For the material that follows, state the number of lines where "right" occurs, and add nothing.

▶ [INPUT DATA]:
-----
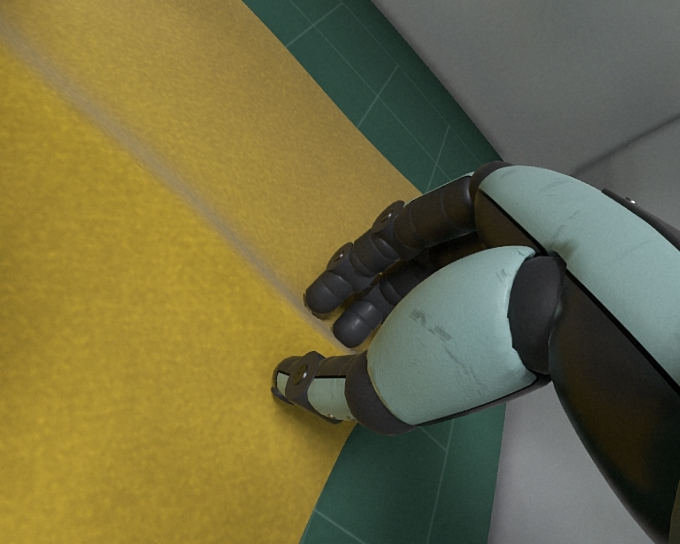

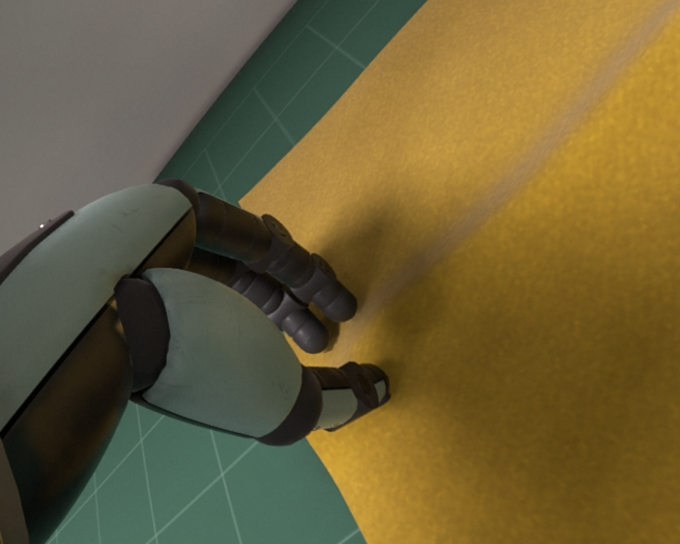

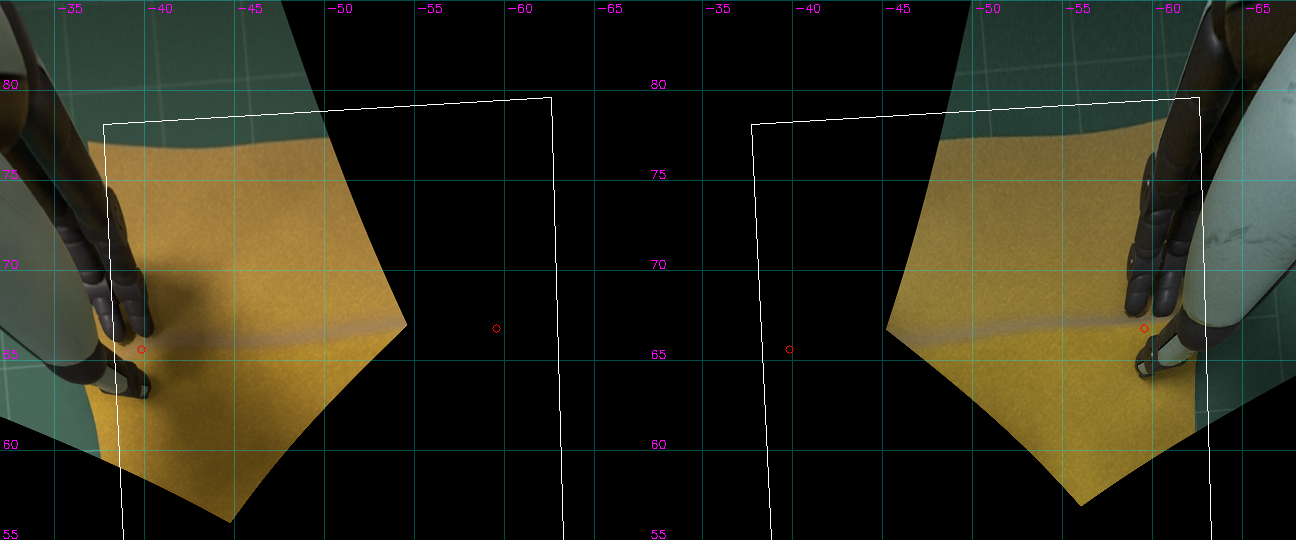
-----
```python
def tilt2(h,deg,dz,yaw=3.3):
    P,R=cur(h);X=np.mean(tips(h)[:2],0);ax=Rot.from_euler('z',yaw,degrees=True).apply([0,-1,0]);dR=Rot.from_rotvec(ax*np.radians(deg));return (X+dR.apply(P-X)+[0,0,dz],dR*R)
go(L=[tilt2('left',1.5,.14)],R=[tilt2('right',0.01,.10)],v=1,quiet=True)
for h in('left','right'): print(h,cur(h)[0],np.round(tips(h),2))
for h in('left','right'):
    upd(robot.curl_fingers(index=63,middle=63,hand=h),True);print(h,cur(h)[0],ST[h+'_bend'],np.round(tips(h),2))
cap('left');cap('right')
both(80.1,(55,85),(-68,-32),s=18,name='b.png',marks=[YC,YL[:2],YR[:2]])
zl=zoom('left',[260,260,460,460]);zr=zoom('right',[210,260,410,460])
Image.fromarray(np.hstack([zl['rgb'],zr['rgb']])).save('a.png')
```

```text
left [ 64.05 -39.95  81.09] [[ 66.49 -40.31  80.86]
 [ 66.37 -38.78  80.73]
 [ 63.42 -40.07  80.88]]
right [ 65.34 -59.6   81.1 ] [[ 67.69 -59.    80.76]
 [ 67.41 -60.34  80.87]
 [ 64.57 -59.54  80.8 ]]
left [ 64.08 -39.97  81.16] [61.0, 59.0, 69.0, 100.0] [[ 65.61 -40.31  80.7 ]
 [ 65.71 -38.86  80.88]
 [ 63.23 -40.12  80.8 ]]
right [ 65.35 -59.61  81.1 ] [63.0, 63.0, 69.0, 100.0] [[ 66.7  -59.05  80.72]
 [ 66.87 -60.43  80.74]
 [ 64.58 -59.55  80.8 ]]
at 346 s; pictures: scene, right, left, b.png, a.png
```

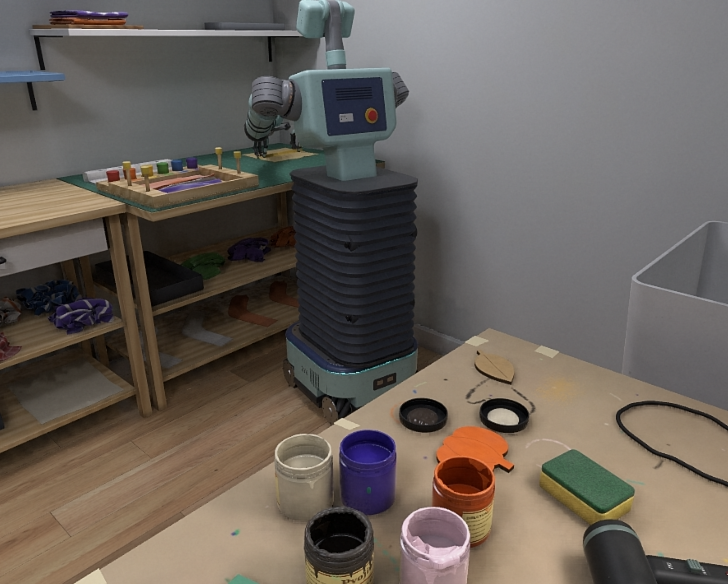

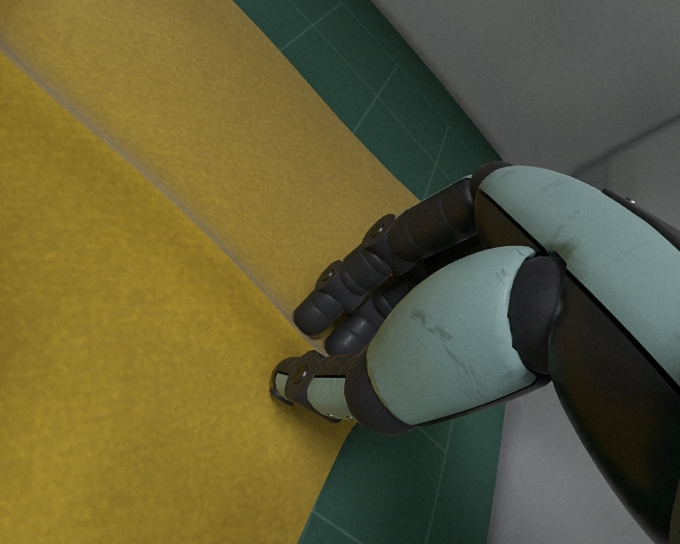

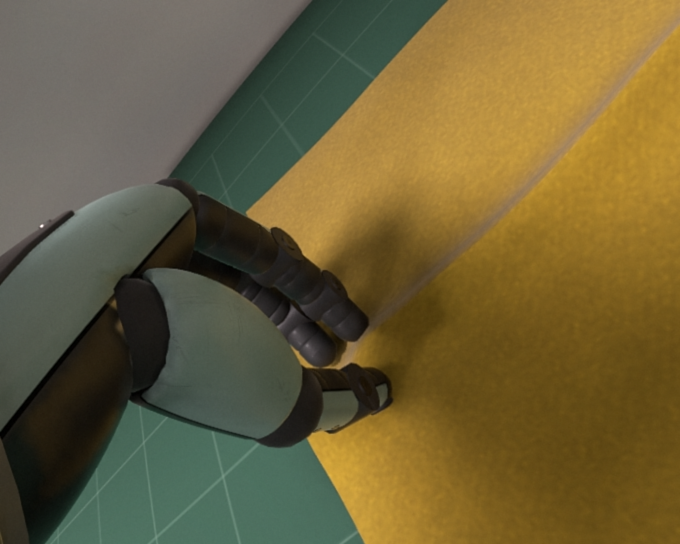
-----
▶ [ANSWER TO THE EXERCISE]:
8